ETRI and experiments on long distance quantum communication

Date: 2024-11-08
Time: 12:15
Location: room 361 (IFTiA)
ICTQT Seminar

Speaker: Prof. Jungjin Ju

Abstract

Photonics is a key enabler for quantum systems, providing both core quantum functionality and the means by which quantum effects can be achieved, expressed, combined and utilized. In this talk, long distance quantum communications and silicon based photonic quantum process research activities of ETRI will be presented with short video introduction of ETRI organization.

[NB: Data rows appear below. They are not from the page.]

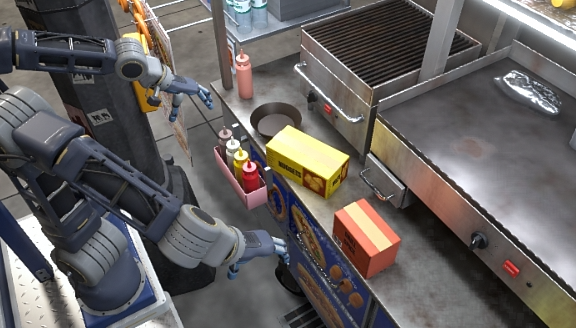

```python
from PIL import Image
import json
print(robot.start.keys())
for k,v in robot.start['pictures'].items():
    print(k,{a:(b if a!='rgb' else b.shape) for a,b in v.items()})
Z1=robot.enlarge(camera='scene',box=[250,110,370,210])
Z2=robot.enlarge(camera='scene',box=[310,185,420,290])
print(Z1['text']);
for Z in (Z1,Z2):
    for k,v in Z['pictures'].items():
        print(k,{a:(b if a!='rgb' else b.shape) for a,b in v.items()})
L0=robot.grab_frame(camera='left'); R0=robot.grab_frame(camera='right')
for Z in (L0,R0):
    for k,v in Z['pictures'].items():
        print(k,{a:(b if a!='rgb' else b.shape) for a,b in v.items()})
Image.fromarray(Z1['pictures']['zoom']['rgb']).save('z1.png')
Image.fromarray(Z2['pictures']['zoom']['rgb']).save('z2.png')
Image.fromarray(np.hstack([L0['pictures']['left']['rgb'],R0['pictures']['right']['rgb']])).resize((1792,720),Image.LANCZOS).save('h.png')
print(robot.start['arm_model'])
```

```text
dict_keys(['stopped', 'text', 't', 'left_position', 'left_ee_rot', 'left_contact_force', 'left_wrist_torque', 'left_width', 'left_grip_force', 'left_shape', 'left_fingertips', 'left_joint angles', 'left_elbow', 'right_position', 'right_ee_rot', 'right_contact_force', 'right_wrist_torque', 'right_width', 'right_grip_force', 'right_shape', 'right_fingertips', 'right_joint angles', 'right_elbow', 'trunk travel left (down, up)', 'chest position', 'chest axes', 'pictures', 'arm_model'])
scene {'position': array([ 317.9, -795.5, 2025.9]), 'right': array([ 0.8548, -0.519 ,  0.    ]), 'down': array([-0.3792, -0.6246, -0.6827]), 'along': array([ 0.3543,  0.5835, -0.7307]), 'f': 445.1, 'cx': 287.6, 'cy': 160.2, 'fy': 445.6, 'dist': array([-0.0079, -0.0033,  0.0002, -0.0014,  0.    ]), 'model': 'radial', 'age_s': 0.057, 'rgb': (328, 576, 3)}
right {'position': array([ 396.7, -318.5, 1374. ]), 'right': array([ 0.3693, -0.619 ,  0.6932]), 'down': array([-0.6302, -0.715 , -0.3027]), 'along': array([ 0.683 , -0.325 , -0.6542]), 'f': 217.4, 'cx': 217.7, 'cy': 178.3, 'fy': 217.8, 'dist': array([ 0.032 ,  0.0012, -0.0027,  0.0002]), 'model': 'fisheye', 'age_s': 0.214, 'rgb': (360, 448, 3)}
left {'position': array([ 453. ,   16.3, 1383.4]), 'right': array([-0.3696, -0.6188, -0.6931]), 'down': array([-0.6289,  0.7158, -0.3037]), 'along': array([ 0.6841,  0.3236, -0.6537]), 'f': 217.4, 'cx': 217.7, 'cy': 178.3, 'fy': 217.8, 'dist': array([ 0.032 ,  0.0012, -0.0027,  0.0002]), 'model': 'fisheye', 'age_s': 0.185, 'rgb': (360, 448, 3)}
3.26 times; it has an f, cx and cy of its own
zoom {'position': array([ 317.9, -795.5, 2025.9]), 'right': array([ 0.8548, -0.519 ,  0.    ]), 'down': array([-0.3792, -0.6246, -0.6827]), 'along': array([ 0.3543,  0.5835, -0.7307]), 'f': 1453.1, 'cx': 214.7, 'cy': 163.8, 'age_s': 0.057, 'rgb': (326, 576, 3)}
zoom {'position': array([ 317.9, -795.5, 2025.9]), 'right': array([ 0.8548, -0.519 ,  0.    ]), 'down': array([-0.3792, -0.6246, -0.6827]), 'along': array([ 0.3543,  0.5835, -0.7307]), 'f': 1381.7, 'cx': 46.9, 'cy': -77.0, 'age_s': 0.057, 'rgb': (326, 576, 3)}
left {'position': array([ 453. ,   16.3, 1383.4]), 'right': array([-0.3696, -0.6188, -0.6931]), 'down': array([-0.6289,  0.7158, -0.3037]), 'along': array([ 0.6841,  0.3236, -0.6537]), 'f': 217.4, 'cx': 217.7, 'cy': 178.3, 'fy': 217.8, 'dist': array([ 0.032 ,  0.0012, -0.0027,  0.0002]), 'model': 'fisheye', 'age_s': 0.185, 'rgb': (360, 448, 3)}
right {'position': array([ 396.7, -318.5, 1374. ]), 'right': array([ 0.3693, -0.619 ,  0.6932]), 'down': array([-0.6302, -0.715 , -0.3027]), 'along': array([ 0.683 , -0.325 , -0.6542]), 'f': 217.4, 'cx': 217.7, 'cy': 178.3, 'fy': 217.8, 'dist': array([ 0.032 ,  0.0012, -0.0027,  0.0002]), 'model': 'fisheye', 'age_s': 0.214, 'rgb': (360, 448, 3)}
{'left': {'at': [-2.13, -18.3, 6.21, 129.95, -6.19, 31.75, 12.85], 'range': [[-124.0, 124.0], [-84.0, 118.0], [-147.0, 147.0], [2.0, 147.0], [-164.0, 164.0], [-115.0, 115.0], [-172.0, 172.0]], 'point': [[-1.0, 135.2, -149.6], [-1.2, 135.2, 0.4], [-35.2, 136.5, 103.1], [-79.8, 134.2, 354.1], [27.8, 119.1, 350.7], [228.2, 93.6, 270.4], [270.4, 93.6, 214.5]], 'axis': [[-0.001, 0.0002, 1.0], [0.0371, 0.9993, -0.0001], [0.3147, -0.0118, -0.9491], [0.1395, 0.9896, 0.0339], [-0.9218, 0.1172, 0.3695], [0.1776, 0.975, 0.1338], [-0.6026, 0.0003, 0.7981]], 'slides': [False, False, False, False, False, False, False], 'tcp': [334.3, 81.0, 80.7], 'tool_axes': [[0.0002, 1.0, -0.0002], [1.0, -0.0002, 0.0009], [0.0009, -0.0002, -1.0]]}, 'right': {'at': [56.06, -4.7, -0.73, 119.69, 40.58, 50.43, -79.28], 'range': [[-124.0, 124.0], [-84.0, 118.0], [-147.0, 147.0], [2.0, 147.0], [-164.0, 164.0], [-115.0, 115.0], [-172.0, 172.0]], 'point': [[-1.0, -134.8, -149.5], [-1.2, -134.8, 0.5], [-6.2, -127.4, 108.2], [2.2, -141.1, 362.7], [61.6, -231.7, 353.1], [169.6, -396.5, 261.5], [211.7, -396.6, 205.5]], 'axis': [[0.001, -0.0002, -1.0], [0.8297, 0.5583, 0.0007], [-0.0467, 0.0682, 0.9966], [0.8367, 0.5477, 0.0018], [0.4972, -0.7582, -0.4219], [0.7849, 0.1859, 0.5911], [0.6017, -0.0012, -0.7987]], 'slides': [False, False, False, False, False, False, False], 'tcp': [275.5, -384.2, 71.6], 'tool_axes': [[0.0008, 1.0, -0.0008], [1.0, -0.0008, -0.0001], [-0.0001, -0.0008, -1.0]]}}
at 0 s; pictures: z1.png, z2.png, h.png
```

Experimental practical quantum tokens with transaction time advantage

Date: 2024-11-06
Time: 14:00
Location: ICTQT room 319
ICTQT Seminar

Speaker: Dr. Damián Pitalúa-García

Abstract

Quantum money is the first invention in quantum information science, promising advantages over classical money by simultaneously achieving unforgeability, user privacy, and instant validation. However, standard quantum money relies on quantum memories and long-distance quantum communication, which are technologically extremely challenging. Quantum “S-money” tokens eliminate these technological requirements while preserving unforgeability, user privacy, and instant validation. Here, we report the first full experimental demonstration of quantum S-tokens, proven secure despite errors, losses and experimental imperfections. The heralded single-photon source with a high system efficiency of 88.24% protects against arbitrary multi-photon attacks arising from losses in the quantum token generation. Following short-range quantum communication, the token is stored, transacted, and verified using classical bits. We demonstrate a transaction time advantage over intra-city 2.77 km and inter-city 60.54 km optical fibre networks, compared with optimal classical cross-checking schemes. Our implementation demonstrates the practicality of quantum S-tokens for applications requiring high security, privacy and minimal transaction times, like financial trading and network control. It is also the first demonstration of a quantitative quantum time advantage in relativistic cryptography, showing the enhanced cryptographic power of simultaneously considering quantum and relativistic physics. Based on arXiv:2408.13063. Work in collaboration with Yang-Fan Jiang, Adrian Kent, Xiaochen Yao, Xiaohan Chen, Jia Huang, George Cowperthwaite, Qibin Zheng, Hao Li, Lixing You, Yang Liu, Qiang Zhang and Jian-Wei Pan. If there is time I will also briefly discuss the multiphoton attacks loophole (PRX Quantum 2, 030338, (2021)) that applies to various previous implementations of mistrustful quantum cryptography, which we have closed in our quantum tokens implementation.